Demirkubuz’un Kıskanmak filminin Antalya’da kayda değer bir ödül alamaması, daha sonra 40 kopyayla gösterime girip 40 bin..

Zahit  Atam

Demirkubuz’un Kıskanmak filminin Antalya’da kayda değer bir ödül alamaması, daha sonra 40 kopyayla gösterime girip 40 bin bilet bile satamaması, basında her biri birbirinden kötü ahkâm kesen yazıların çıkması nedeniyle bir hayli hayal kırıklığına uğramış durumda. Bu hayal kırıklığının nedenleri arasında Yeni Türk Sinemasının içinde bulunduğu çok önemli paradokslarda var. Benim kısaca Kendi Yurdunda Sürgün Olmak dediğim paradoksun temel çelişkisi, ne kadar önemli film yapılırsa yapılsın, gerçekten belirli bir sanat düzeyini koruyan tüm eserlerin, vıcık vıcık duygulara oynamadıktan sonra, her biri birbirinden bayat mesajlarla yüklü olmadıktan sonra, hatta belirli bir acılık ve kötümserliği içerdikten sonra gişede 150 bin barajını aşması gerçekten istisnai bir durum haline gelmesidir.

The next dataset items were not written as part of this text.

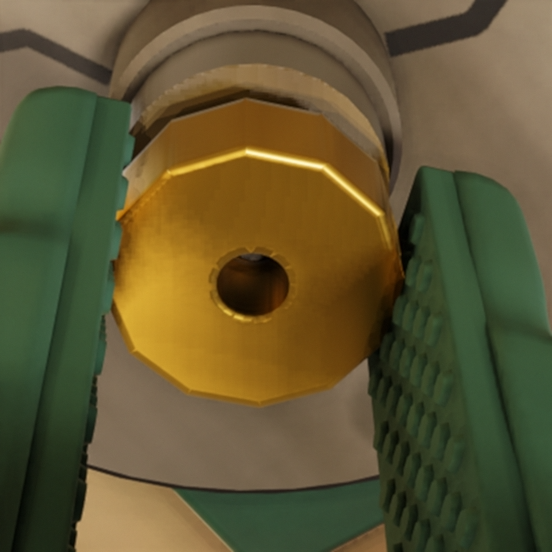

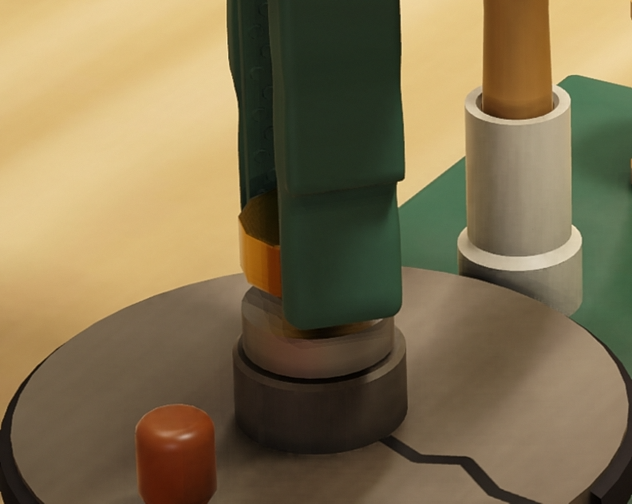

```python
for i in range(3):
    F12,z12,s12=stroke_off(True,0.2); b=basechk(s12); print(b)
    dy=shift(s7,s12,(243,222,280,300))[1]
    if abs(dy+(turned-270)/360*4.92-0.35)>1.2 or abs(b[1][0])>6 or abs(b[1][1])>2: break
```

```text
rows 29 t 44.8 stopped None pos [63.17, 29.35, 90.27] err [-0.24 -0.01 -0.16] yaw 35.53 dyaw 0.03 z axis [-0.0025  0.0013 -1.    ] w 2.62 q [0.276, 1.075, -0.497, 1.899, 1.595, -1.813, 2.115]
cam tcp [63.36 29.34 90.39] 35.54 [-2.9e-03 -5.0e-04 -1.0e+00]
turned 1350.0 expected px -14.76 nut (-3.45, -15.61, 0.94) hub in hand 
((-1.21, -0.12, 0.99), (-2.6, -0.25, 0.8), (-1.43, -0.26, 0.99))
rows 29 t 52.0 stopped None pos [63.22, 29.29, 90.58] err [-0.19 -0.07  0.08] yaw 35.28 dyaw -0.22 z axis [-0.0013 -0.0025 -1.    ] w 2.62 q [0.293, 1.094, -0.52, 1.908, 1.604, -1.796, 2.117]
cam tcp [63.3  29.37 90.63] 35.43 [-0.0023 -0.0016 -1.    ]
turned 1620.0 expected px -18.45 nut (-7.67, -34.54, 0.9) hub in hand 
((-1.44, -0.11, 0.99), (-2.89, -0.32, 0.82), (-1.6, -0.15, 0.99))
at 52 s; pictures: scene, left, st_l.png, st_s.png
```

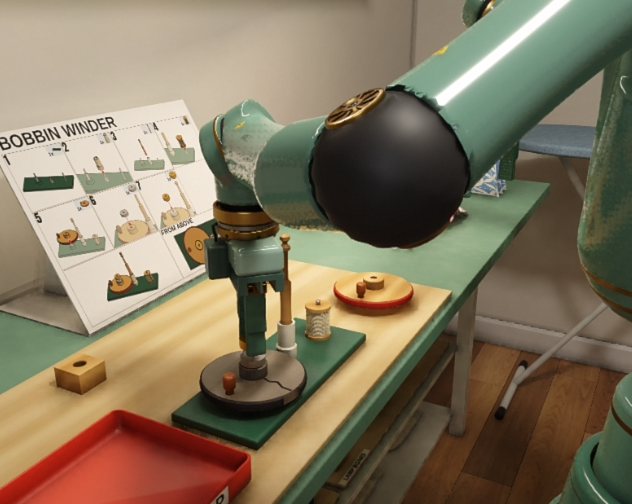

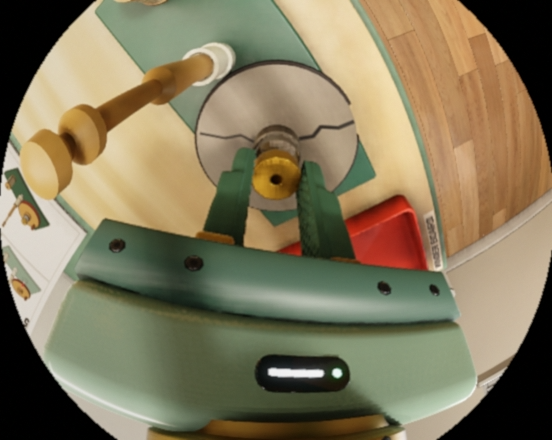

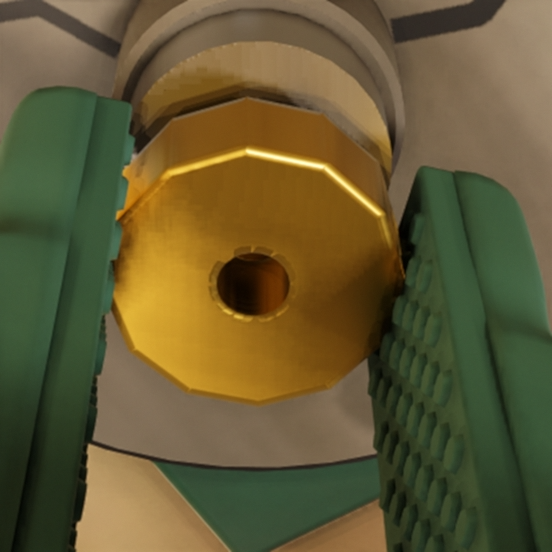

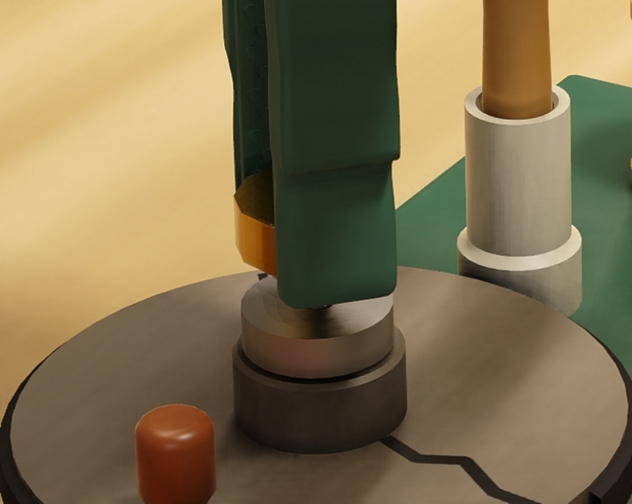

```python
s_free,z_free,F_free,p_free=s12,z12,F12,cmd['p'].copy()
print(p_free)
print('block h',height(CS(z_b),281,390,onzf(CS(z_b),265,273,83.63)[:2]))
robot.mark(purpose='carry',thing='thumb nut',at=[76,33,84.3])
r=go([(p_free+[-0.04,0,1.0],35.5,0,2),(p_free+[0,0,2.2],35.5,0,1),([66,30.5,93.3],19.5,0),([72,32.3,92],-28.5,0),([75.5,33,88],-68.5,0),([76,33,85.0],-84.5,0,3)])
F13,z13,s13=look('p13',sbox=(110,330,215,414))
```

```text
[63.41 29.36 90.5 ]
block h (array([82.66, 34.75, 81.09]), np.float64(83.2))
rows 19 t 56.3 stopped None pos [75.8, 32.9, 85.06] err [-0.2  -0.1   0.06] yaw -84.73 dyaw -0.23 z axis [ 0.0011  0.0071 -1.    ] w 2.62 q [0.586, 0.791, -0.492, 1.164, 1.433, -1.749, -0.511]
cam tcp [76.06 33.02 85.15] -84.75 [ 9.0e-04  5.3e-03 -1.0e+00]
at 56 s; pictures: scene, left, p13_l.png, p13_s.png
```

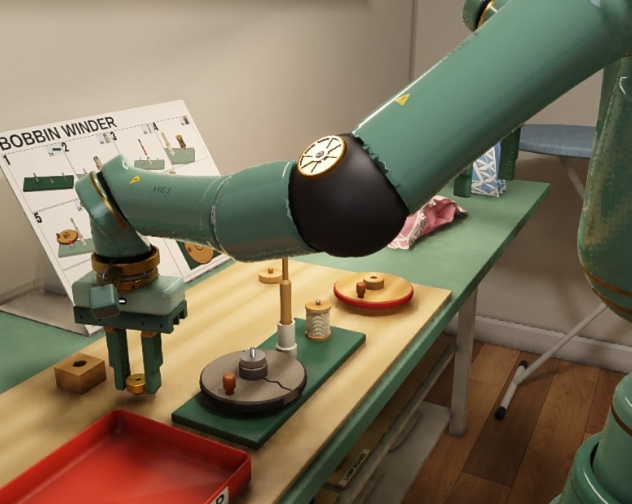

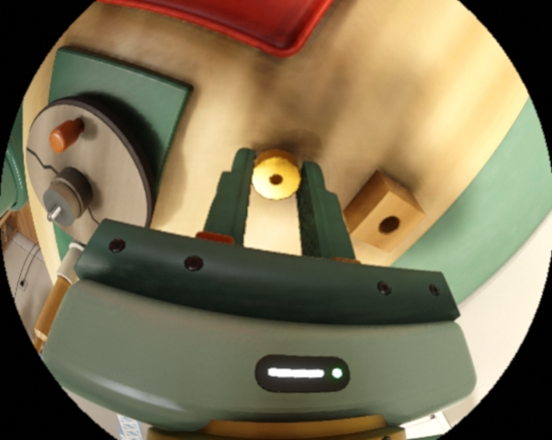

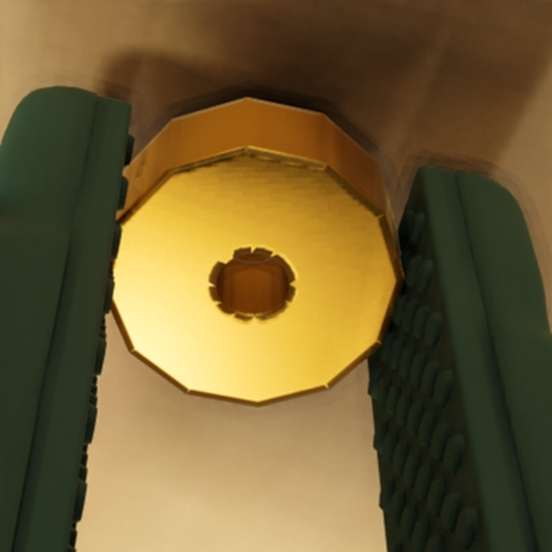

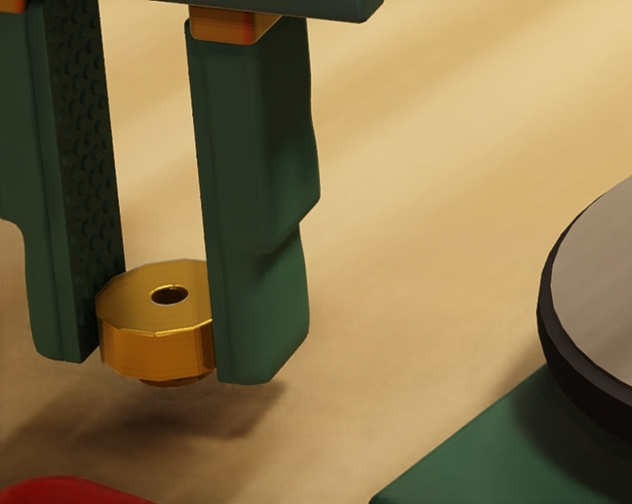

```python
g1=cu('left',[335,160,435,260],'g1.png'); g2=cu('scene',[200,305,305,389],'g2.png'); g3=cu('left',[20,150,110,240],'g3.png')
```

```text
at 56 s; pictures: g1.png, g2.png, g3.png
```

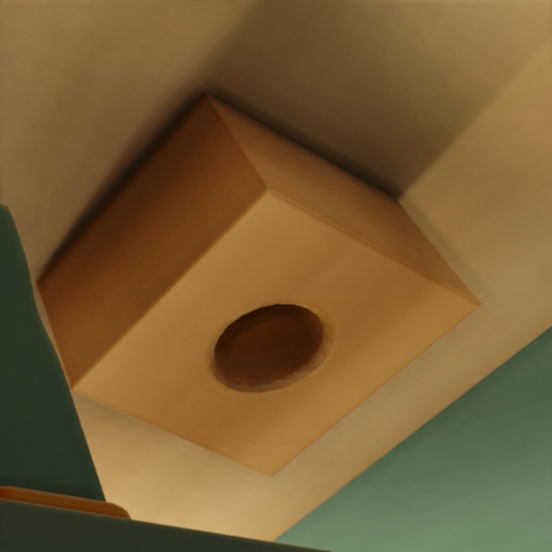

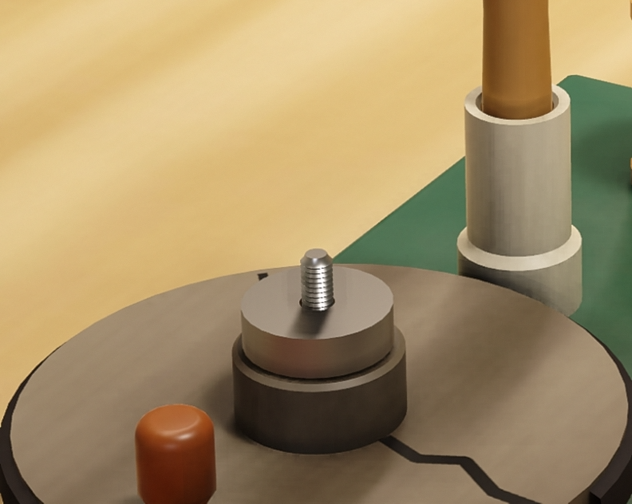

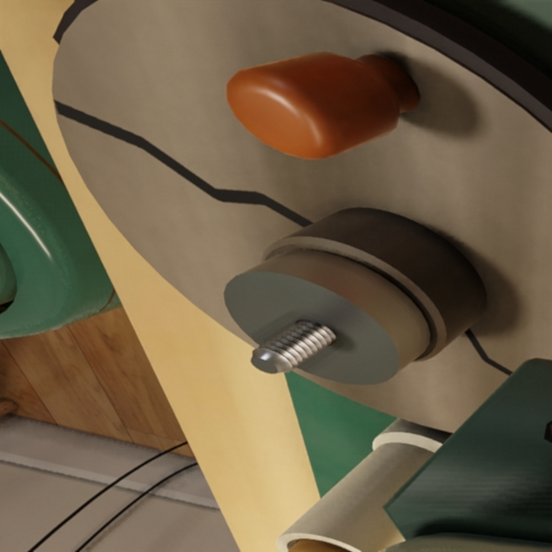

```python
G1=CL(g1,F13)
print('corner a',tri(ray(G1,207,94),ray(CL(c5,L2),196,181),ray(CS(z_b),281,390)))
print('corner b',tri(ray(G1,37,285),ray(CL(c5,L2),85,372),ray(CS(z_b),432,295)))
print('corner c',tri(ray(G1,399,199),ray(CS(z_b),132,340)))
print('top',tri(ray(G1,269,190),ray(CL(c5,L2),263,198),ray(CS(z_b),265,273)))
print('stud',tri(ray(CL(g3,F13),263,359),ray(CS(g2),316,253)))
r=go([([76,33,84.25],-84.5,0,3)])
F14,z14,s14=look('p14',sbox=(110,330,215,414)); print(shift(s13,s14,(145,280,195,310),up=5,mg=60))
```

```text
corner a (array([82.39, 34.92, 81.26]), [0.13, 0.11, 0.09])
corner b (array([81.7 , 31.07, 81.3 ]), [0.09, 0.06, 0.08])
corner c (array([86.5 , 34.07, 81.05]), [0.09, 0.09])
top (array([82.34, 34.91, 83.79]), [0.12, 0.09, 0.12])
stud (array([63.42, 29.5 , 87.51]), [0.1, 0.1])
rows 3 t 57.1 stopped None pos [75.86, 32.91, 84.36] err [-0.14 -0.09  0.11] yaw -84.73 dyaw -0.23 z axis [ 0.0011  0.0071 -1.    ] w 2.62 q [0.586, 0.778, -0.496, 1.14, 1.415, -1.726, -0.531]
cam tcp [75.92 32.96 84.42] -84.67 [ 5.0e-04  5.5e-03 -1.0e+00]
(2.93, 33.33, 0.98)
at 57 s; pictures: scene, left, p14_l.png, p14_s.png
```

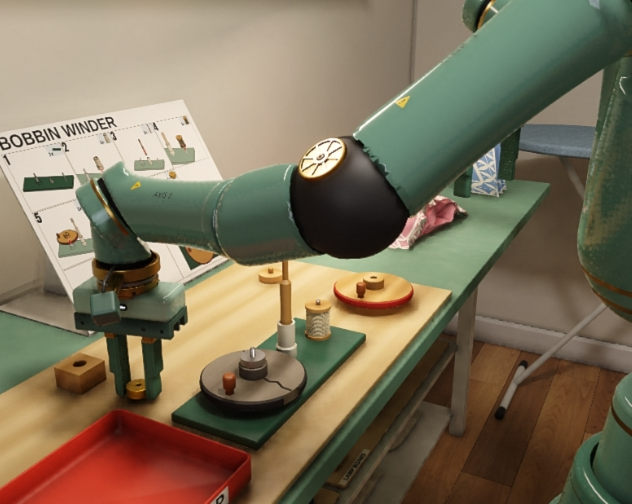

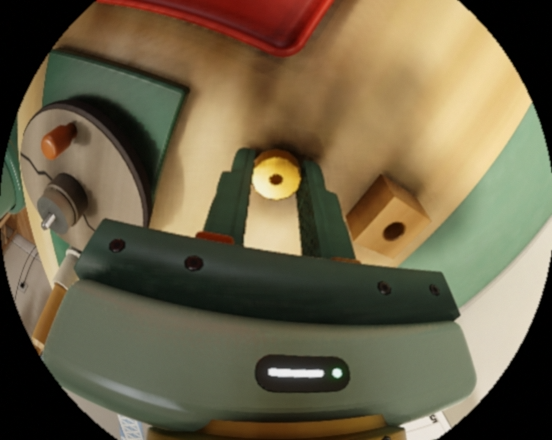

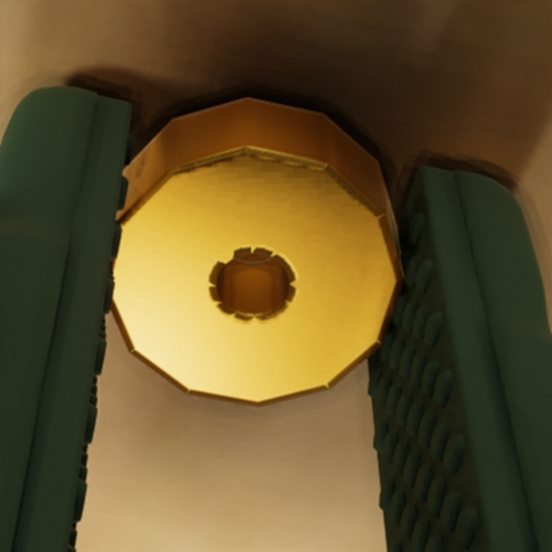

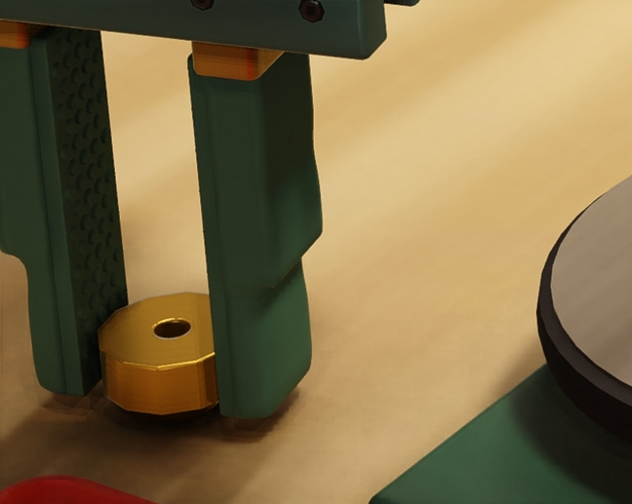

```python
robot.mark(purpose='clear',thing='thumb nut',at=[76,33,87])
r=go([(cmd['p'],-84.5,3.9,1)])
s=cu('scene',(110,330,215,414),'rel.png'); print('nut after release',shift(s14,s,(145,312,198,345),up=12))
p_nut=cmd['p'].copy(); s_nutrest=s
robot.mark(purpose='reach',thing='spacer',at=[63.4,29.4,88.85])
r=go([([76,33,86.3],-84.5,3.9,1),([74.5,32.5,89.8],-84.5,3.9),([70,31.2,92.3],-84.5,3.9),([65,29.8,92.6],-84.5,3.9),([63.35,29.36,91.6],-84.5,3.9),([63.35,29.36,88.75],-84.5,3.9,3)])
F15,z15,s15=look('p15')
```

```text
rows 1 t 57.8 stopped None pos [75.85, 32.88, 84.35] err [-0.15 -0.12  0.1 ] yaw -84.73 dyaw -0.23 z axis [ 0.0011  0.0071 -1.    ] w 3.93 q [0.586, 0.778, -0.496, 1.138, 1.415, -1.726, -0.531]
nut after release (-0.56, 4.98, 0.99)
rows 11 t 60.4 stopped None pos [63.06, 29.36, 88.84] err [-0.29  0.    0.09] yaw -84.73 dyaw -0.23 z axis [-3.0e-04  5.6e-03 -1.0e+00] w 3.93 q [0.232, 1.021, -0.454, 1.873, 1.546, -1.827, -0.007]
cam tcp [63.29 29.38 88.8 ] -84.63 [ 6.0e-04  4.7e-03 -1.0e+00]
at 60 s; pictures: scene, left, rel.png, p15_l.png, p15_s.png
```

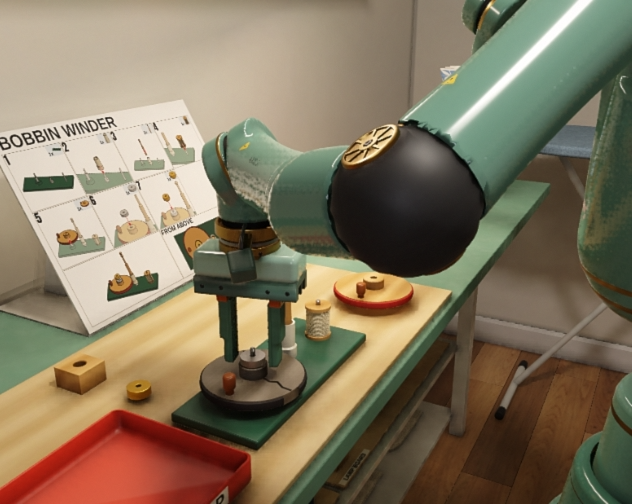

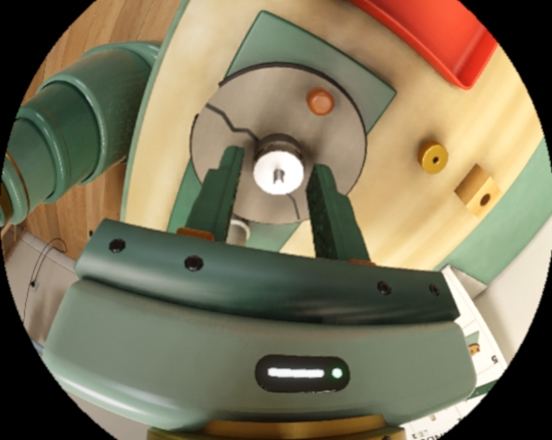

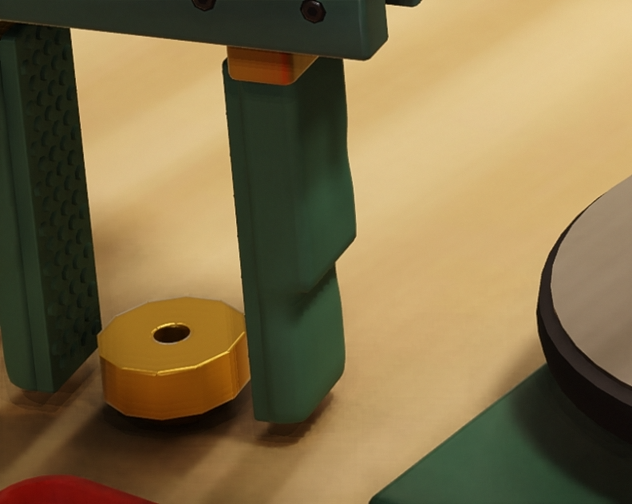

Türkiye’de sineme eleştirisi ya da daha genel bir durum olarak adlandırırsak, filmlerin tüm izleyiciler nezdinde alımlanması, tartışılması, hayatlar ve insanın kendi iç dünyasıyla ilişki kurması  bağlamında değerlendirirsek, açıkça söylemek gerekir: Sinema sanatımız hem eleştirinin hem de seyircilerin düşündüklerinden çok daha ileridedir. Sanatımızın bu öncülüğü kendisine yapısal olarak belirli bir yalıtılmışlık, hatta terkedilmişlik duygusu getirmektedir.
İnsanlarımızda ve eleştirimizde yırtık egodan fırlar gibi patlayan sözlerle, aşırı yargılayıcı ve jet hızıyla sonuçlara ulaşan söylem hem izleyici nezdinde hem de ister meslekten olsun ister akademik olsun eleştiri ve yorumlarda çok açık olarak ortaya çıkmaktadır. Filmi alımlayan ve değerlendiren yargıların temelsizliği, daha da önemlisi keyfiliğinin karşısında sanatçımız hem güçsüz hem de muhatap bulamayan bir şekilde yalnız kalmaktadır. Arkadaşlar gerçek şudur ki, Türkiye’de hemen hiçbir film üzerinde gerçek bir tartışma ortaya çıkmadan filmler seyredilip ya da çoğu kere çok az seyredilip unutulmaya yüz tutmuş bir kalabalık içinde belleklerde derin izler bırakmadan kaybolup gidiyorlar.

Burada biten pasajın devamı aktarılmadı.